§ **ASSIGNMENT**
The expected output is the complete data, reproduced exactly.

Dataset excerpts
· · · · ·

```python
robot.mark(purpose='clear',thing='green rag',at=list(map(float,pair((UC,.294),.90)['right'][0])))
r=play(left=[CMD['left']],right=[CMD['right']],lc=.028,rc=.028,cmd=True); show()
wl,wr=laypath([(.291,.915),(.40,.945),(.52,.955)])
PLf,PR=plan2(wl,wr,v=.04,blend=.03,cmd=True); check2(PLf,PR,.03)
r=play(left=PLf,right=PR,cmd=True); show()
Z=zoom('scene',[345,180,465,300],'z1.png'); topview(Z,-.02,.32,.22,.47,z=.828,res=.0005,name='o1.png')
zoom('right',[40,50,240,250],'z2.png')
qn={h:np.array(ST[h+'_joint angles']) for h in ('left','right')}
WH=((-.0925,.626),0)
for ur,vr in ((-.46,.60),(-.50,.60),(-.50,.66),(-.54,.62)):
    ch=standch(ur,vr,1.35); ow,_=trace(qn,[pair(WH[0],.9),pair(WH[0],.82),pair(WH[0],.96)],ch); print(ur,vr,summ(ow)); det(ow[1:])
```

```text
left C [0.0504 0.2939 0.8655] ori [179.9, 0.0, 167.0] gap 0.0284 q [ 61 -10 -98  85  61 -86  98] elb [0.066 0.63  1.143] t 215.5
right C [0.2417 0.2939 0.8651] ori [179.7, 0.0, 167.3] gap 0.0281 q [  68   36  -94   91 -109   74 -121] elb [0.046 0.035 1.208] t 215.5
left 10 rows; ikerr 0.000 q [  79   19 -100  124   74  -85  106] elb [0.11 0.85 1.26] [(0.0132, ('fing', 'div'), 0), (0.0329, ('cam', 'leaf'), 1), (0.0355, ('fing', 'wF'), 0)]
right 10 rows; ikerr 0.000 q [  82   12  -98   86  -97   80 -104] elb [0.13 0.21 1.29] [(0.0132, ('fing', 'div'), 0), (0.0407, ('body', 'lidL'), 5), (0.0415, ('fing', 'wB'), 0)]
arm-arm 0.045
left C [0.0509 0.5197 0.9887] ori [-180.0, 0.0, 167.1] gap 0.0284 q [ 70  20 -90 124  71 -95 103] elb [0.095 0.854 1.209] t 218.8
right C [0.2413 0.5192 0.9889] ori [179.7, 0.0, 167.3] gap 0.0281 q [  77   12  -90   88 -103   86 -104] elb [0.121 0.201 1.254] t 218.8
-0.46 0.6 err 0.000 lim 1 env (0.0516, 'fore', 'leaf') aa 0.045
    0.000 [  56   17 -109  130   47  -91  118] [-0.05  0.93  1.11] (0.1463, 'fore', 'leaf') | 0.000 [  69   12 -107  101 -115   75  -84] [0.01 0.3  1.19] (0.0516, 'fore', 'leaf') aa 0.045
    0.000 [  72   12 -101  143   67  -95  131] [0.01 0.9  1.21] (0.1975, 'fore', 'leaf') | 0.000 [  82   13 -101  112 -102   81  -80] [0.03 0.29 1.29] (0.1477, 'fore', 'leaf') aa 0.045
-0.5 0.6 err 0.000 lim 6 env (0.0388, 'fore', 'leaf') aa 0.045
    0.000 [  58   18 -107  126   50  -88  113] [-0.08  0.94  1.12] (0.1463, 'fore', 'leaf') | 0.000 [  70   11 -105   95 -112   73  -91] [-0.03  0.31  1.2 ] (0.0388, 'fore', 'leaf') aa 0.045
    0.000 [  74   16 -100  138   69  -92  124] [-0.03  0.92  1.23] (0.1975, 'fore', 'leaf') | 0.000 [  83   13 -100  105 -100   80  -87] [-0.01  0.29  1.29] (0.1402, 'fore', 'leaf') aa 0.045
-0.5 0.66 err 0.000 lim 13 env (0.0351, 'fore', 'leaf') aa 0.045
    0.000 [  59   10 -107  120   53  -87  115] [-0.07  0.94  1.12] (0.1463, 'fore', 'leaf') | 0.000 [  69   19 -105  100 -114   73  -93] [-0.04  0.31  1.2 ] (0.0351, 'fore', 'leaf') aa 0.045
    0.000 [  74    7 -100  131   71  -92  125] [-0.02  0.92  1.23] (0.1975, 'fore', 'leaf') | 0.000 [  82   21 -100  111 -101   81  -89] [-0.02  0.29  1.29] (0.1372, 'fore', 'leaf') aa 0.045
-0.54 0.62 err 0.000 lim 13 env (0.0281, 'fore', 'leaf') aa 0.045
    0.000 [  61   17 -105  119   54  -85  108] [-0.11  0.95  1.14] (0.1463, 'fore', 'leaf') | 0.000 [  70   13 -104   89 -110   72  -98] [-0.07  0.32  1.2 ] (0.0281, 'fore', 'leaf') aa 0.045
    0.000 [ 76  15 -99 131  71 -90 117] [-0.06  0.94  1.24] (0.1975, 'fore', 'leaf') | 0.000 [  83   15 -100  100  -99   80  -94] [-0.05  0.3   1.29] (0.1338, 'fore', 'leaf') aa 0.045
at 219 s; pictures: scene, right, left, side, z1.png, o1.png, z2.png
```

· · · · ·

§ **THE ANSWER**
```python
robot.mark(purpose='clear',thing='green rag',at=list(map(float,pair((UC,.294),.90)['right'][0])))
r=play(left=[CMD['left']],right=[CMD['right']],lc=.028,rc=.028,cmd=True); show()
wl,wr=laypath([(.291,.915),(.40,.945),(.52,.955)])
PLf,PR=plan2(wl,wr,v=.04,blend=.03,cmd=True); check2(PLf,PR,.03)
r=play(left=PLf,right=PR,cmd=True); show()
Z=zoom('scene',[345,180,465,300],'z1.png'); topview(Z,-.02,.32,.22,.47,z=.828,res=.0005,name='o1.png')
zoom('right',[40,50,240,250],'z2.png')
qn={h:np.array(ST[h+'_joint angles']) for h in ('left','right')}
WH=((-.0925,.626),0)
for ur,vr in ((-.46,.60),(-.50,.60),(-.50,.66),(-.54,.62)):
    ch=standch(ur,vr,1.35); ow,_=trace(qn,[pair(WH[0],.9),pair(WH[0],.82),pair(WH[0],.96)],ch); print(ur,vr,summ(ow)); det(ow[1:])
```

```text
left C [0.0504 0.2939 0.8655] ori [179.9, 0.0, 167.0] gap 0.0284 q [ 61 -10 -98  85  61 -86  98] elb [0.066 0.63  1.143] t 215.5
right C [0.2417 0.2939 0.8651] ori [179.7, 0.0, 167.3] gap 0.0281 q [  68   36  -94   91 -109   74 -121] elb [0.046 0.035 1.208] t 215.5
left 10 rows; ikerr 0.000 q [  79   19 -100  124   74  -85  106] elb [0.11 0.85 1.26] [(0.0132, ('fing', 'div'), 0), (0.0329, ('cam', 'leaf'), 1), (0.0355, ('fing', 'wF'), 0)]
right 10 rows; ikerr 0.000 q [  82   12  -98   86  -97   80 -104] elb [0.13 0.21 1.29] [(0.0132, ('fing', 'div'), 0), (0.0407, ('body', 'lidL'), 5), (0.0415, ('fing', 'wB'), 0)]
arm-arm 0.045
left C [0.0509 0.5197 0.9887] ori [-180.0, 0.0, 167.1] gap 0.0284 q [ 70  20 -90 124  71 -95 103] elb [0.095 0.854 1.209] t 218.8
right C [0.2413 0.5192 0.9889] ori [179.7, 0.0, 167.3] gap 0.0281 q [  77   12  -90   88 -103   86 -104] elb [0.121 0.201 1.254] t 218.8
-0.46 0.6 err 0.000 lim 1 env (0.0516, 'fore', 'leaf') aa 0.045
    0.000 [  56   17 -109  130   47  -91  118] [-0.05  0.93  1.11] (0.1463, 'fore', 'leaf') | 0.000 [  69   12 -107  101 -115   75  -84] [0.01 0.3  1.19] (0.0516, 'fore', 'leaf') aa 0.045
    0.000 [  72   12 -101  143   67  -95  131] [0.01 0.9  1.21] (0.1975, 'fore', 'leaf') | 0.000 [  82   13 -101  112 -102   81  -80] [0.03 0.29 1.29] (0.1477, 'fore', 'leaf') aa 0.045
-0.5 0.6 err 0.000 lim 6 env (0.0388, 'fore', 'leaf') aa 0.045
    0.000 [  58   18 -107  126   50  -88  113] [-0.08  0.94  1.12] (0.1463, 'fore', 'leaf') | 0.000 [  70   11 -105   95 -112   73  -91] [-0.03  0.31  1.2 ] (0.0388, 'fore', 'leaf') aa 0.045
    0.000 [  74   16 -100  138   69  -92  124] [-0.03  0.92  1.23] (0.1975, 'fore', 'leaf') | 0.000 [  83   13 -100  105 -100   80  -87] [-0.01  0.29  1.29] (0.1402, 'fore', 'leaf') aa 0.045
-0.5 0.66 err 0.000 lim 13 env (0.0351, 'fore', 'leaf') aa 0.045
    0.000 [  59   10 -107  120   53  -87  115] [-0.07  0.94  1.12] (0.1463, 'fore', 'leaf') | 0.000 [  69   19 -105  100 -114   73  -93] [-0.04  0.31  1.2 ] (0.0351, 'fore', 'leaf') aa 0.045
    0.000 [  74    7 -100  131   71  -92  125] [-0.02  0.92  1.23] (0.1975, 'fore', 'leaf') | 0.000 [  82   21 -100  111 -101   81  -89] [-0.02  0.29  1.29] (0.1372, 'fore', 'leaf') aa 0.045
-0.54 0.62 err 0.000 lim 13 env (0.0281, 'fore', 'leaf') aa 0.045
    0.000 [  61   17 -105  119   54  -85  108] [-0.11  0.95  1.14] (0.1463, 'fore', 'leaf') | 0.000 [  70   13 -104   89 -110   72  -98] [-0.07  0.32  1.2 ] (0.0281, 'fore', 'leaf') aa 0.045
    0.000 [ 76  15 -99 131  71 -90 117] [-0.06  0.94  1.24] (0.1975, 'fore', 'leaf') | 0.000 [  83   15 -100  100  -99   80  -94] [-0.05  0.3   1.29] (0.1338, 'fore', 'leaf') aa 0.045
at 219 s; pictures: scene, right, left, side, z1.png, o1.png, z2.png
```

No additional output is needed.